“No, but I have heard something which has startled me,” Grace answered. “How brave do you feel at this moment, Bertha?”

“I don’t know; I don’t think that I am ever brave,” said Bertha slowly; then, suddenly remembering what Eunice had said about her being able to do anything that was required of her, she said, “But I expect that I can muster up as much courage as you require me to have.”

“Good girl! Always be ready to meet the demands upon you, and then you will do,” replied Grace, with a laugh which was unsteady in spite of herself.

“But what is it?” asked Bertha. “What am I required to do that is likely to make me quail, in spite of myself?”

“Tom has had a good offer, a very good offer indeed, of six months’ employment, but it will take him right away from home, and he cannot go unless you are willing to take care of me and the children,” said Grace, and her eyes were very anxious as she waited for the other’s reply.

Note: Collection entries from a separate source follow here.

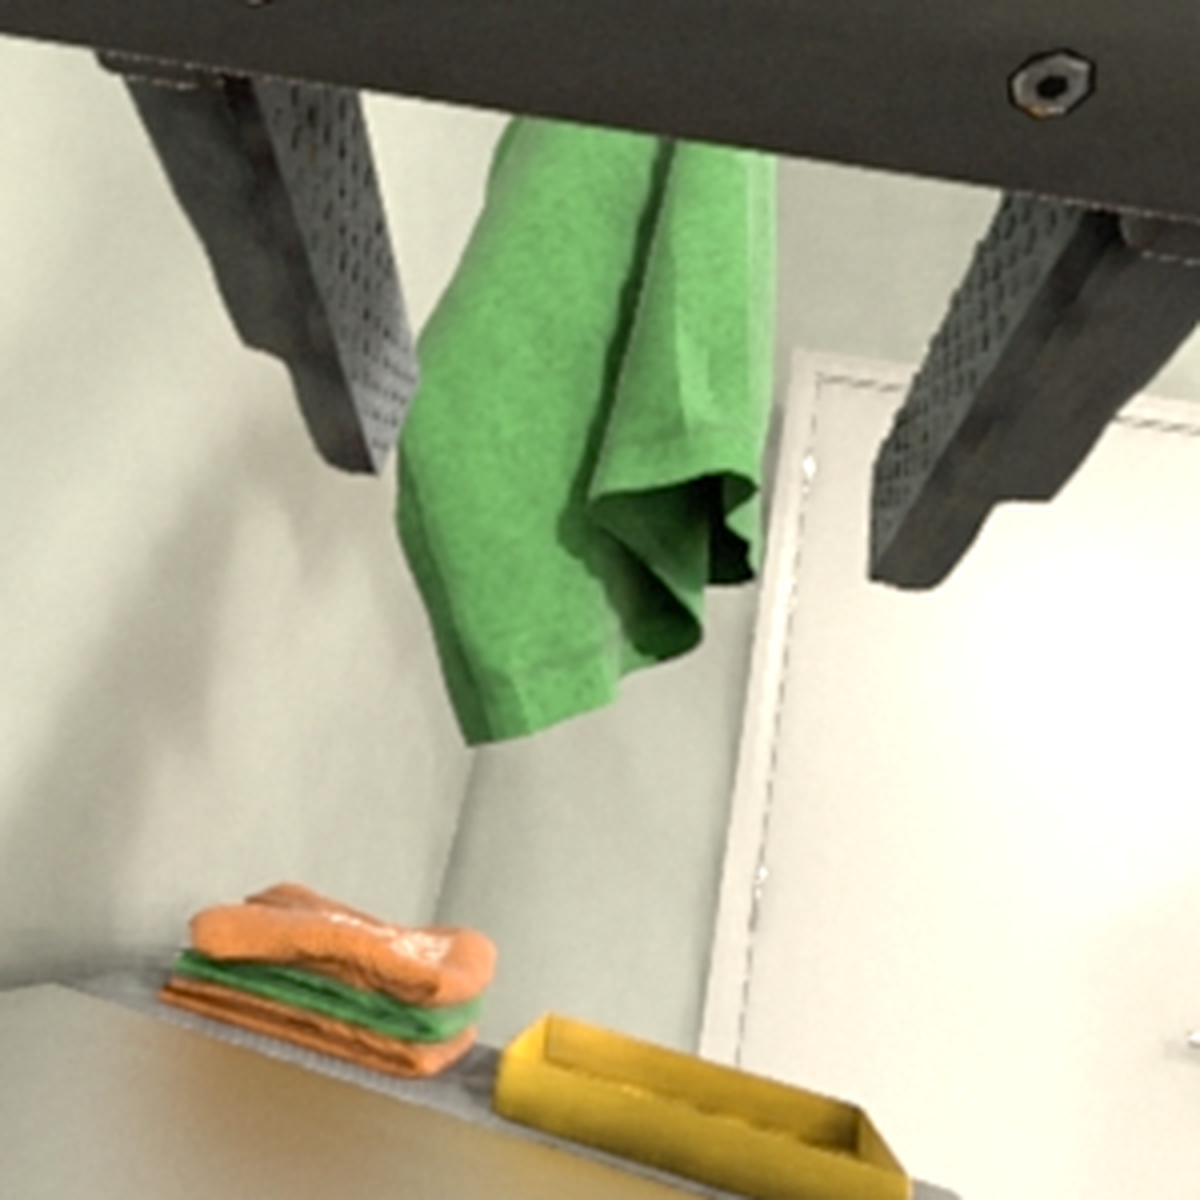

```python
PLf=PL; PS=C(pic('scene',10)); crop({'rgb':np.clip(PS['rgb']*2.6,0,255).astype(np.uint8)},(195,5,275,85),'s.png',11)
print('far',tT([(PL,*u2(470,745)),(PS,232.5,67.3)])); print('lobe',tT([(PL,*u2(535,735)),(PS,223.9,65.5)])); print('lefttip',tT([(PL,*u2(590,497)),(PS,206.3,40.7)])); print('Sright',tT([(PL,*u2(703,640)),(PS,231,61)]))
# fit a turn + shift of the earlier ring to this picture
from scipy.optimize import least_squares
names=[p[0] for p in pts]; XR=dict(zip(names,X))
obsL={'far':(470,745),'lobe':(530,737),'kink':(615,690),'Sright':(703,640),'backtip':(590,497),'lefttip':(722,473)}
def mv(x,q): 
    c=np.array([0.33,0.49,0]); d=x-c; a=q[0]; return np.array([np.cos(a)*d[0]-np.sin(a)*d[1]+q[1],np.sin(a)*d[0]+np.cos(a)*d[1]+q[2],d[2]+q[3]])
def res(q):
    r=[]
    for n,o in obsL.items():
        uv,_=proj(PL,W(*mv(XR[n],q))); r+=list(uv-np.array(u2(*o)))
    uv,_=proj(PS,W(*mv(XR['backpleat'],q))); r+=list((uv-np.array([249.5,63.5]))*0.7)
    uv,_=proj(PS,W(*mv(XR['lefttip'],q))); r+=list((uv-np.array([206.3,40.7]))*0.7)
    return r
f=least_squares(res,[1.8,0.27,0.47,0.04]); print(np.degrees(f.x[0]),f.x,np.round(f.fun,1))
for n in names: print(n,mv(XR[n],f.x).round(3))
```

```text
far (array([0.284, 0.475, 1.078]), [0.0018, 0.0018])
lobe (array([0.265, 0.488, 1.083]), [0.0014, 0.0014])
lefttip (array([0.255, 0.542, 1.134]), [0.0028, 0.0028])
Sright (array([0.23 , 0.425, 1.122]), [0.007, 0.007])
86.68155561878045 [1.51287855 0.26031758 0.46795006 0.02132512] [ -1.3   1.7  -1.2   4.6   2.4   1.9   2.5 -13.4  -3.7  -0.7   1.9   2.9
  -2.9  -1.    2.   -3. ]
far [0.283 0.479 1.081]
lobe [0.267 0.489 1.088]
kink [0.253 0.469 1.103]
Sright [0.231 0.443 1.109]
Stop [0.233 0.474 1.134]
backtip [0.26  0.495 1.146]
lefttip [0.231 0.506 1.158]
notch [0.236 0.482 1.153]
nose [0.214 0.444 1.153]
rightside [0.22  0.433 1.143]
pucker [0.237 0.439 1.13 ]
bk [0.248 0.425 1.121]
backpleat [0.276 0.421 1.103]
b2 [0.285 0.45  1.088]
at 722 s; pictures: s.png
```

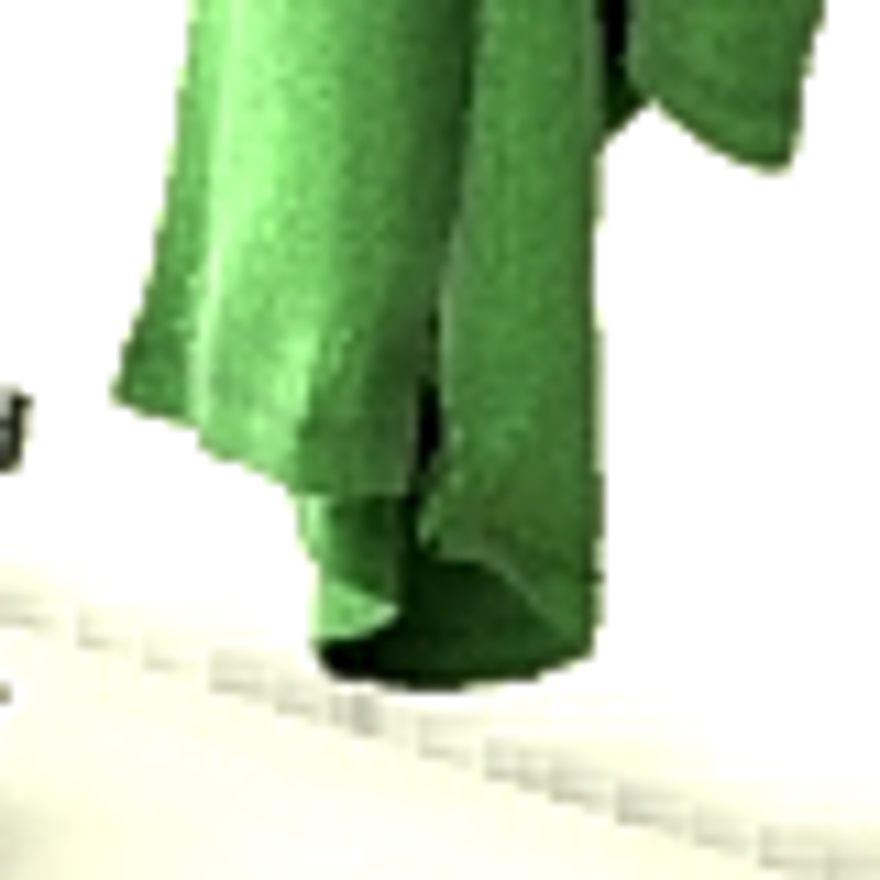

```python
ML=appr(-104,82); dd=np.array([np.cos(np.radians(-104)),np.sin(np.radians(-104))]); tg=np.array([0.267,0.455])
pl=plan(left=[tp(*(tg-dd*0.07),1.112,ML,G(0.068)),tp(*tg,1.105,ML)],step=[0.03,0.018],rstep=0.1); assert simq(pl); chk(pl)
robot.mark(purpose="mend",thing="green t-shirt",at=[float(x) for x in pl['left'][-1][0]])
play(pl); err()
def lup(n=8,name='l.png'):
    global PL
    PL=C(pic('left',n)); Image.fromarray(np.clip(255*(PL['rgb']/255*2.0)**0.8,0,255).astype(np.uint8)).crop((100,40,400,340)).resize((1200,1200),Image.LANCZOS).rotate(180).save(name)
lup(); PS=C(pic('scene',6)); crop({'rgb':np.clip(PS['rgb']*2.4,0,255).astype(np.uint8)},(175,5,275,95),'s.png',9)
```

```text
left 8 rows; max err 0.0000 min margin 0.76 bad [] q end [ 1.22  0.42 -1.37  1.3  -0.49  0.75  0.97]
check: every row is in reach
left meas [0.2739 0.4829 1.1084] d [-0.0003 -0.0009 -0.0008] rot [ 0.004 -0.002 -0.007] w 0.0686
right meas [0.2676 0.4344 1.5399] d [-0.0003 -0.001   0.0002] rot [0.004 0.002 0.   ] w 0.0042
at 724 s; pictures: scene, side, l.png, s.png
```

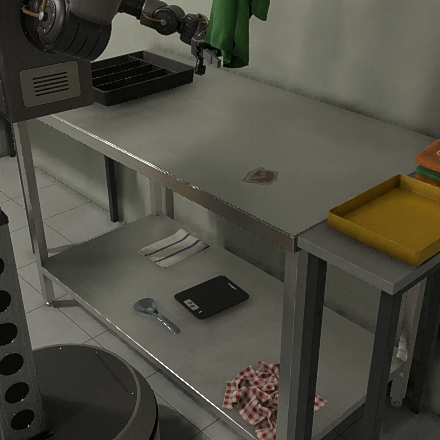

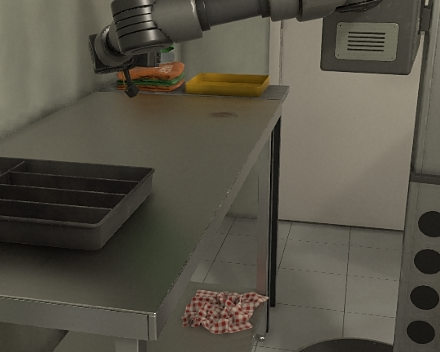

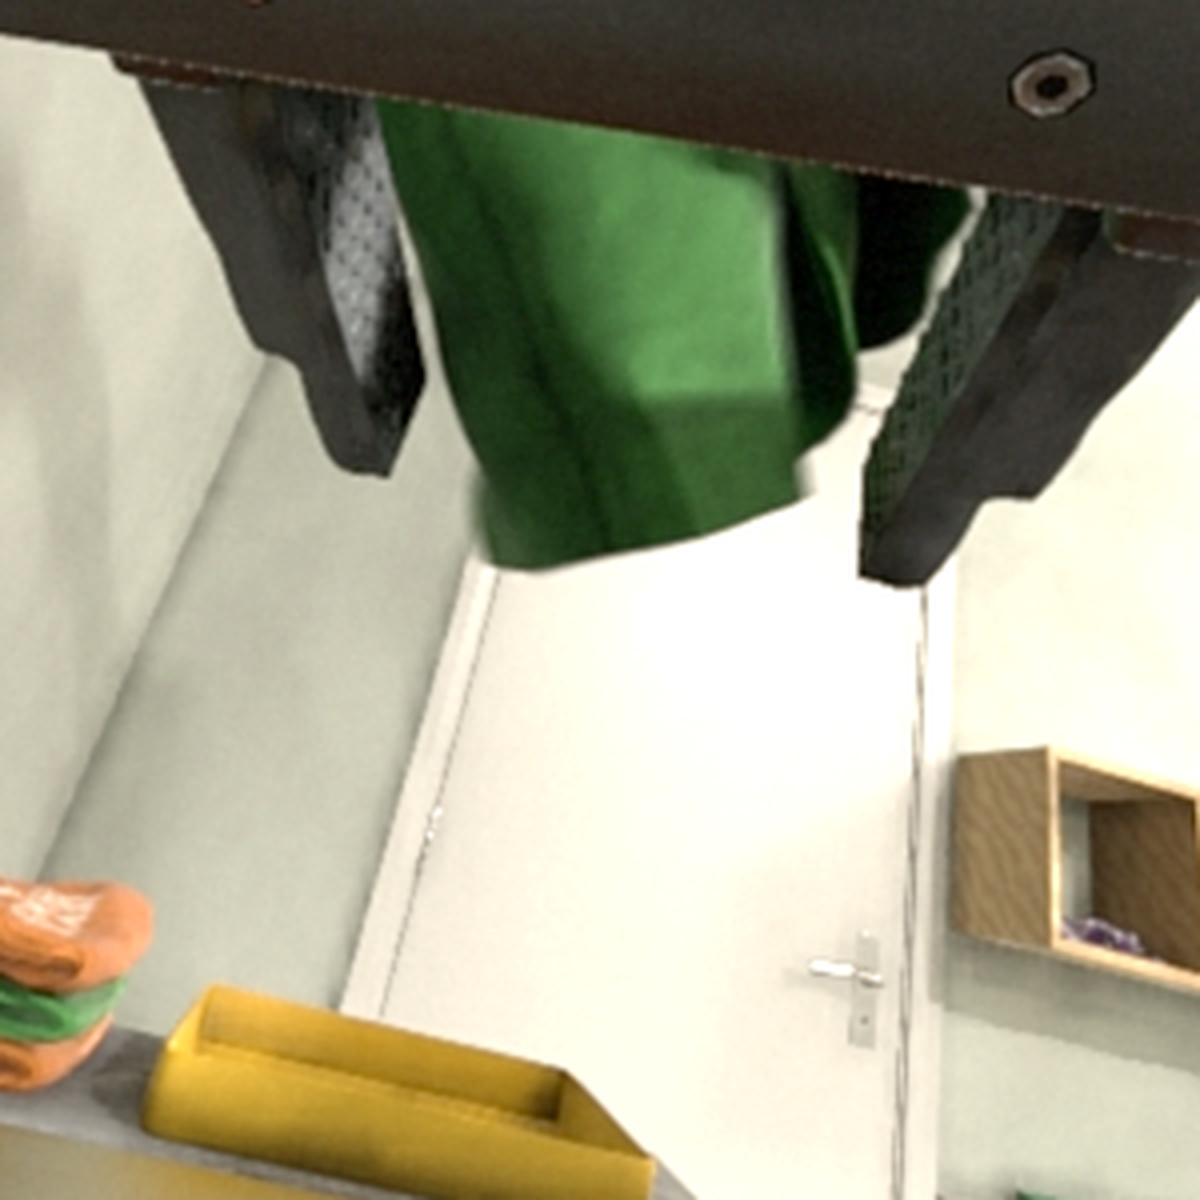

“Six months? Why, that is nearly all the winter!” cried Bertha, in dismay, for however solitary Duck Flats might appear in summer, it was as nothing to what it was in winter, when sometimes for a week at the stretch they saw no one at all but themselves.

“Yes, dear, but it is eighty dollars a month and all found. Think what it will mean to us this year! Why, it is like a plain interposition of Providence on our behalf, only it depends upon you whether we can get it,” said Grace, in a wistful tone.

Bertha gasped, and for one moment she seemed to be back in Mestlebury, and it was old Jan Saunders who was telling her that on her depended the safety of the man whose boat had been caught on the Shark’s Teeth. Why, oh why did people always thrust such hard things upon her?

Then suddenly she remembered that however hard the things had been she had always managed to do them, although at the first they had seemed quite impossible.

There was quite a big silence, which Grace did not dare to break, and then Bertha said slowly: “I suppose that I shall be able to do all right; anyhow, I will do my best, and, as you say, it is a most wonderful chance, and the money will make all the difference. Why, it will keep us round to next harvest, won’t it?”